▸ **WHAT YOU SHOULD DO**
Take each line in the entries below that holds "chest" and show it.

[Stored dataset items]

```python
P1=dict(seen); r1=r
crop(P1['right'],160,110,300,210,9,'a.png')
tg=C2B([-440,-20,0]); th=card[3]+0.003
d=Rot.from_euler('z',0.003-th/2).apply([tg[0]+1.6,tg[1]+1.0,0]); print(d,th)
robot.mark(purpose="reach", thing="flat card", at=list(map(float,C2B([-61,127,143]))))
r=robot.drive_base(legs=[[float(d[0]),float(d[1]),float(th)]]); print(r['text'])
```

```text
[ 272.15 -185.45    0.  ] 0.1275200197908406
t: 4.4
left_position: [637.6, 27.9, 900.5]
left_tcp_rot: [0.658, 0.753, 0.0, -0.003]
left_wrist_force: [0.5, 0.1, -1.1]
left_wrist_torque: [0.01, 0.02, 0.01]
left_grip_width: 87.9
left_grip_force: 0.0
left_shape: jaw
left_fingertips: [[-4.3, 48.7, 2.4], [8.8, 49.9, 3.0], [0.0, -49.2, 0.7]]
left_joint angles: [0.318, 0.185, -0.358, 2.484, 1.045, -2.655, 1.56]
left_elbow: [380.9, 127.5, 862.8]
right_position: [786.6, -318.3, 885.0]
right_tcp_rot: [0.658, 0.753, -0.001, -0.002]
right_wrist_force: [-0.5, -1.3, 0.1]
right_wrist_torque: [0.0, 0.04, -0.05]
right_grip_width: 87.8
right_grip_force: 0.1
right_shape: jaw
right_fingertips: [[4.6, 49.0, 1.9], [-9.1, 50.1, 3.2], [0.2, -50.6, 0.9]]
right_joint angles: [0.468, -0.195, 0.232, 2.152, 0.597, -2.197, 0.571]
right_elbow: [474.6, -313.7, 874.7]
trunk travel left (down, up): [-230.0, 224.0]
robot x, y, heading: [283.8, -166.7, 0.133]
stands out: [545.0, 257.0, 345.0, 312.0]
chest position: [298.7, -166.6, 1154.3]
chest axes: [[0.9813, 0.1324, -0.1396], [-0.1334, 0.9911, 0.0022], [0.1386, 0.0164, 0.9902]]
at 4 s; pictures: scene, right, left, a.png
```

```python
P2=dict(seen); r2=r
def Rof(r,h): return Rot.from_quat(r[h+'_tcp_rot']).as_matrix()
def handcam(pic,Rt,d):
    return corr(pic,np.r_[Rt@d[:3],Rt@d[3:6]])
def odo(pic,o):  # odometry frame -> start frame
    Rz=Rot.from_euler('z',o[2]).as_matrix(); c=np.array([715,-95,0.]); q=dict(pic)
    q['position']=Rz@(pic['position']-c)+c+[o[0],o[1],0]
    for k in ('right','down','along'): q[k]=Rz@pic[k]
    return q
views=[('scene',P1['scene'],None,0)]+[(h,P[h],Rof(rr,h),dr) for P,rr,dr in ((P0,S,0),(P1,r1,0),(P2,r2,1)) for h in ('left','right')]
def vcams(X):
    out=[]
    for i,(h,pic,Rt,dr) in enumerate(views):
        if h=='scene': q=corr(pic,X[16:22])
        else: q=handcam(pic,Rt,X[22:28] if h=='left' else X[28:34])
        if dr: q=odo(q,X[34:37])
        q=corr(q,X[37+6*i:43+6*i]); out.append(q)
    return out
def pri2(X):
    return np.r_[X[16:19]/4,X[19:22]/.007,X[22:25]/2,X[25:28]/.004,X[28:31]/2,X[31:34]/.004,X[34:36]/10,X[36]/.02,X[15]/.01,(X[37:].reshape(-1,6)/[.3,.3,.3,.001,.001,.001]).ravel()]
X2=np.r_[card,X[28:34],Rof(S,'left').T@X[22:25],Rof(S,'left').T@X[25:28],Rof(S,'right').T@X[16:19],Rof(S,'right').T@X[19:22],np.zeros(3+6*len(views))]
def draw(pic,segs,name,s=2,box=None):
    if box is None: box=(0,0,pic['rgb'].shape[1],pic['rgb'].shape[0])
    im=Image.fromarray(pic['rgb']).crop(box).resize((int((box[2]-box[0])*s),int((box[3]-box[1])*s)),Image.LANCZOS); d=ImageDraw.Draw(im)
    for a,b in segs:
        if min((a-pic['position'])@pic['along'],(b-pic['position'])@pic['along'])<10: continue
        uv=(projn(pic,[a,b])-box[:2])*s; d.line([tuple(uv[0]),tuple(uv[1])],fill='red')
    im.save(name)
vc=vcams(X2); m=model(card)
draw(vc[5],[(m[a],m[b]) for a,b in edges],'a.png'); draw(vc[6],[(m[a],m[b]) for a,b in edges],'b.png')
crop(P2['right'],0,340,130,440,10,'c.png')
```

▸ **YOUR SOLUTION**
chest position: [298.7, -166.6, 1154.3]
chest axes: [[0.9813, 0.1324, -0.1396], [-0.1334, 0.9911, 0.0022], [0.1386, 0.0164, 0.9902]]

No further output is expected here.